One cent sales tax for capital improvements and infrastructure goes down with 67 percent voting against the tax
Residents in the Jay area joined the rest of the voters across Santa Rosa County in voting no Tuesday on a proposed 1-cent sales tax that was proposed to generate money to address capital improvements and infrastructure needs throughout the county with 67 percent of county residents against the tax.
Countywide, Santa Rosa County residents voted 8,581 in favor of the tax and 17,529 voted no. In the Jay precinct, the sales tax proposal was defeated 217 to 74.
Across Santa Rosa County, voter turnout was 19.83 percent with 26,110 of the 131,748 registered voters casting ballots.
“Had it passed, it would have sped up the process of getting our roads repaved in the city limits,” said Jay Mayor Shon Owens. “Now that it's not, we have to regroup and figure out where that money is going to come from.”
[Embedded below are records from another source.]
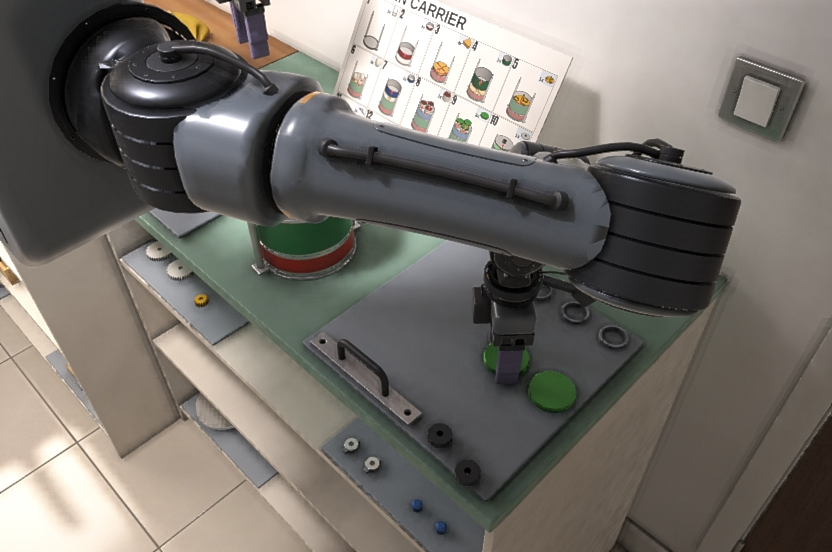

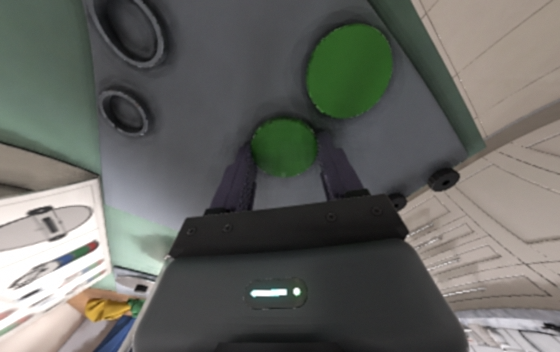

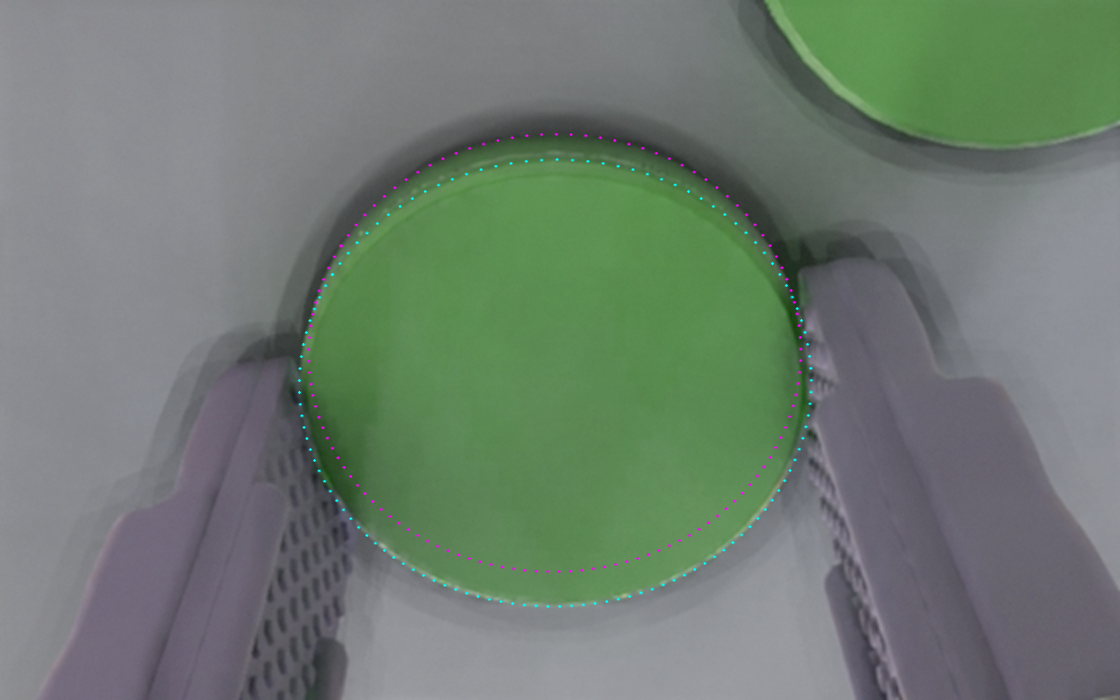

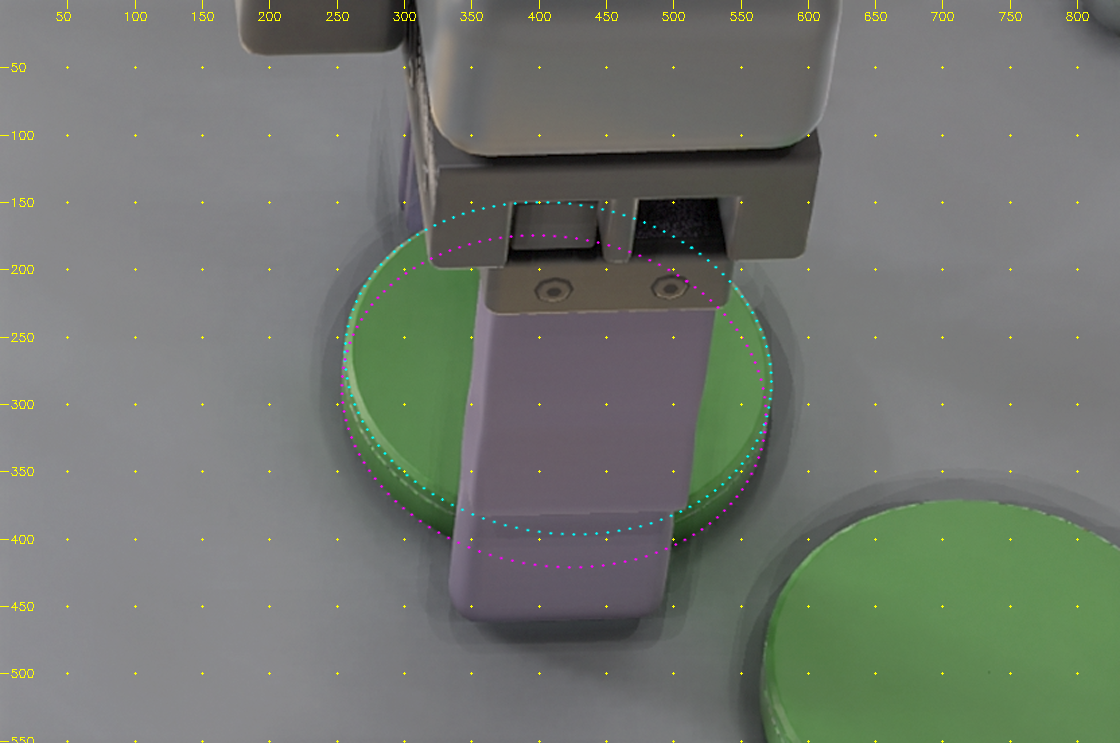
Fifty percent of the estimated $16,500,000 that the tax would have generated yearly would have gone toward transportation and drainage. One project on the table was the resurfacing of paved roads and dirt road paving throughout the county, with an estimated cost of $11,500,000, which may have benefitted the town of Jay.
“The main roads that needed to be repaved that we had planned to repave is between $300,000 and $400,000,” said Owens. “If the one-cent tax would have passed, it would have given us the opportunity to put those main roads in probably a six-year plan to get done. Now its going to delay it.”